Imagine that we have never seen ourselves in a mirror and that one day, by chance, we saw our reflected image: it is likely that at the beginning we felt surprised and we even wondered if this person was us. . Also imagine that we have a camera behind us and we are looking at the image as if it were a movie – our actions reflected on a screen would probably be a little strange to us, as if we were spectators rather than actors.
Now imagine that these feelings of strangeness cannot be explained by novelty or context: this is what happens to people who suffer from a specific type of disorder, depersonalization disorder.
It is called depersonalization disorder to a type of dissociative disorder, which is characterized by the hypothesis a certain break between mental faculties or an interruption or disconnection between them. In the case of depersonalization disorder, it is one’s own recognition or familiarity with oneself that has been disconnected.
Depersonalization disorder is characterized by the existence of an experience of great strangeness towards oneself. The feeling of being unreal arises, if you are not an actor but an observer of our own actions, the absence of self and / or a feeling of mental and physical numbness. Although such a sensation may not be sporadically symptomatic, the existence of this disorder is taken into account when these sensations occur habitually and / or persistently.
The presence of sensation of descorporización or of not being in the own body is habitual, experience of lack of property of the own body. All of this generates clinically significant discomfort and suffering and / or limitation in the person’s daily life.
The experience of this disorder can be really painful, given the feeling of not being real despite knowing the subject at a conscious level that he is. It is not uncommon for great fear to arise at the thought of losing your sanity, or even identifying yourself as an undead.
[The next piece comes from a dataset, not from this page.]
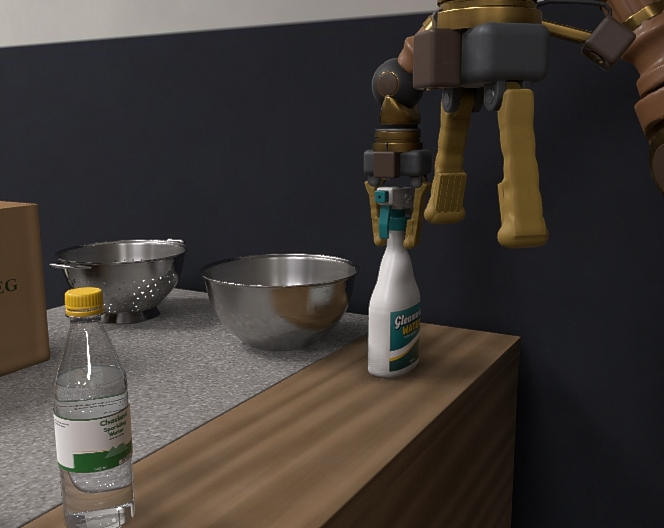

Concentration and performance problems often arise in multiple tasks, including work. Depression and anxiety are often common if the problem is not resolved, and in some cases, thoughts of suicide may appear.
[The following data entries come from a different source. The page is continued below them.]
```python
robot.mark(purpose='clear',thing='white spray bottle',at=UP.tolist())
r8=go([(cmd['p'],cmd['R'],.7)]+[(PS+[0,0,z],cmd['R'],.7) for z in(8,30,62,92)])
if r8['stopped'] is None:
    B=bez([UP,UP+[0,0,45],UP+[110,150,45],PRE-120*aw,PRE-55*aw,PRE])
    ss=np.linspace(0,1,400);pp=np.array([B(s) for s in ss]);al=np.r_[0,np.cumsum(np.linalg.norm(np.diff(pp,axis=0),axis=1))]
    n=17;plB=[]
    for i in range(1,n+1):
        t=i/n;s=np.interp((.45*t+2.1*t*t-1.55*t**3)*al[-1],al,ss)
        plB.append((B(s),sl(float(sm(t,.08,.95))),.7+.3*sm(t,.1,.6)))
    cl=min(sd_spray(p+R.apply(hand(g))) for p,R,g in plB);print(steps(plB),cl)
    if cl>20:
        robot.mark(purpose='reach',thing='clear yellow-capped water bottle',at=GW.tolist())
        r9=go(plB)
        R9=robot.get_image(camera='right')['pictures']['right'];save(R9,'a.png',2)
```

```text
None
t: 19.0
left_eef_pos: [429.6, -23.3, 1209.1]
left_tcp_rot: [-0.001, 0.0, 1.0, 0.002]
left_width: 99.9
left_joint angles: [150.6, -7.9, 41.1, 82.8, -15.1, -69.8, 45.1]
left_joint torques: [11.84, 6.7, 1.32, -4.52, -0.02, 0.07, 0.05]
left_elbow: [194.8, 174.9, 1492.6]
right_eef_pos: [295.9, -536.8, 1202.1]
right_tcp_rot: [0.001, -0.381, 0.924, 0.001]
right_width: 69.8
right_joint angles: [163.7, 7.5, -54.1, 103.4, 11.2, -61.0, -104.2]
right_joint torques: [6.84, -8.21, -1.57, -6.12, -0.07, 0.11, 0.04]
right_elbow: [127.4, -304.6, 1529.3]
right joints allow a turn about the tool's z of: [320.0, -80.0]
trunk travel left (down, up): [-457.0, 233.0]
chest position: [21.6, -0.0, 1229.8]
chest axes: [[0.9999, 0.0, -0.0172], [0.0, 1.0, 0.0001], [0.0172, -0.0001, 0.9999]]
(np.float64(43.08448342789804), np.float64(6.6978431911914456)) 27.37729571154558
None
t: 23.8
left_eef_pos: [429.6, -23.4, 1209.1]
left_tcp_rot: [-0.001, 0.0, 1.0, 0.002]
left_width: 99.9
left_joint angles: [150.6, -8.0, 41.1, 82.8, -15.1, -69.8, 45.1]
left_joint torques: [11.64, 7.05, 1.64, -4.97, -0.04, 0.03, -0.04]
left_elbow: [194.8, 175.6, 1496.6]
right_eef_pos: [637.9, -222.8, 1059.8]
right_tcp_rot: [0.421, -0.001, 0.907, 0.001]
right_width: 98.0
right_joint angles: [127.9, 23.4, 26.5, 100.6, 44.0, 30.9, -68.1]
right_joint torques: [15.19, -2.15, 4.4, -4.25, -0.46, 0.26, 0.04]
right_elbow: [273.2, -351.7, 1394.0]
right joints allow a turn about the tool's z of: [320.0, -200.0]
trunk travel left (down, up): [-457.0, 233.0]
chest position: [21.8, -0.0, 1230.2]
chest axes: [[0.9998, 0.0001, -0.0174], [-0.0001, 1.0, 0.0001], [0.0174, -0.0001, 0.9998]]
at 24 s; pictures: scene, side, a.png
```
It is important to keep in mind that we are not dealing with a case of delirium or psychotic disorder, and that the judgment of reality is preserved (although there may be a weirdness of the environment is always known to be real) and that the feeling is not caused by other mental disorders, medical illnesses, or drug addiction. Despite this, it should be noted that depersonalization can appear as a symptom in these contexts, even if in this case we would speak of depersonalization as a symptom and not as a disorder in itself.
Another related alteration: non-realization
Depersonalization disorder may only arise as a strangeness to itself, but it is relatively common for feelings of strangeness towards the person himself are also given towards the perception of reality.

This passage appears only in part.